Welfens: Die Kanzlerin hat sich mit ihrer Verhandlungsstrategie offensichtlich in Schwierigkeiten gebracht. Nach zweieinhalb Jahren Krisenbekämpfung zeigt sich, dass die bisherige Herangehensweise nicht sinnvoll war.
Wie kann die EU jetzt noch das Steuer herumreißen?
Welfens: Wir müssen erstens zum Kern und Auslöser der Krise vorstoßen, nämlich Griechenland. Die dortigen Probleme müssen nachvollziehbar überwunden werden. Und dann müssen wir das größere Thema Eurobonds angehen.
Wie stehen in Griechenland die Chancen für eine Lösung mit der neuen Regierung?
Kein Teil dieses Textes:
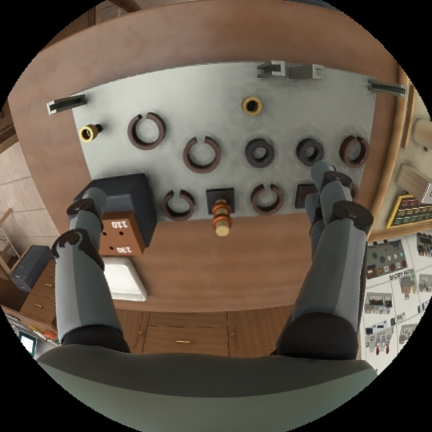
Welfens: Die Lage Griechenlands ist weiter supergefährlich für die anderen Euro-Länder und unterhöhlt das Vertrauen der Finanzmärkte. Es ist enttäuschend, dass der EU-Gipfel nur ein allgemeines Wachstumspaket beschlossen hat, statt auch einen Marshallplan für Griechenland zu verankern. Das Land braucht dringend einen Privatisierungsplan. Ich werbe für eine internationale Privatisierungsbehörde unter Beteiligung der Osteuropabank, die zu einem Festbetrag griechisches Staatsvermögen kaufen sollte. Löst man die Probleme in dem kleinen Griechenland nicht, wie sollen die Märkte dann der Euro-Zone abnehmen, dass sie Portugal und Spanien aus der Krise holt?
Der ESM soll künftig auch direkt Geld an notleidende Banken vergeben können. Besteht die Gefahr, dass die betroffenen Euro-Länder sich dann um notwendige Reformen herummogeln können?
Welfens: Es soll eine neue europäische Bankenaufsicht geben, deren institutionelle Ausgestaltung völlig unklar ist. Und ja, die Euro-Zone hat massiv an Reputation verloren. Insofern ist es unbefriedigend, wenn nach so einem Gipfel nur schwammige Beschlüsse vorliegen. Es ist kein Wunder, wenn dann an den Finanzmärkten weiter das Misstrauen vorherrscht und die Zinsen für Staatsanleihen nicht so sinken wie erhofft.